However, these same companies still face significant hurdles in terms of banking and capital investment, fueled by the fact that marijuana still remains a Schedule I narcotic at the U.S. federal level, despite rescheduling rumblings that may be a long way off.
And while Canada’s legal weed industry is growing and consolidating, supply overflow remains an issue. Industry darlings like Canopy Growth (WEED.TO), Aurora Cannabis (TRUL) and Cronos Group (CRON.TO) have scaled down operations in an attempt to become profitable.
But even so, it should be noted that all three of these stocks are rated “D” and “E+” by Weiss, meaning stay far away from them.
All this boils down to a waiting game for both the industry and for investors.
So, with everything at a standstill and lack of interest in the space, it might be best to perhaps hold on to some of the stronger names in your portfolio if you’ve held them for a while and venture into safer, more reliable spaces.

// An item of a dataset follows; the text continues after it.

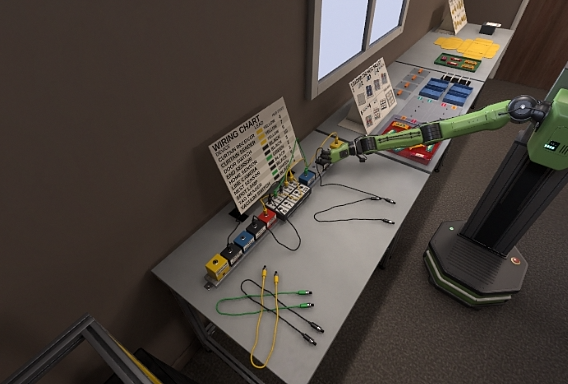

Speaking of which, here’s …
What to Invest in Right Now
While the “green gold” stocks aren’t doing your portfolio any favors right now, good old fashioned yellow gold is doing rather well.

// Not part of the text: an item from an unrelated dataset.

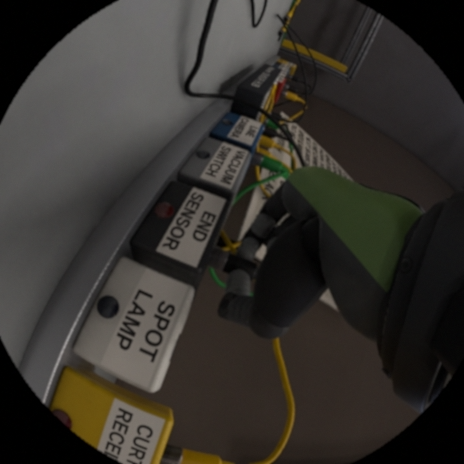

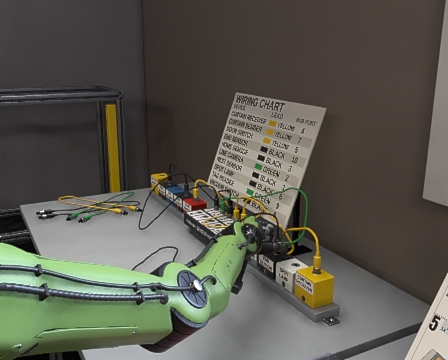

If you’re looking for an alternative investment that will also keep your portfolio afloat during tough economic times, look no further than the yellow metal.
In my article from a few weeks back, I mentioned how gold is a hot-ticket item not just with investors, but also with central banks, especially during recessionary times.
And not only that, right now all signals point to the U.S. defaulting on its massive debt, which will lead to government shutdowns and a whole mess of other issues. Well historically, gold and gold miners do very well in this kind of environment.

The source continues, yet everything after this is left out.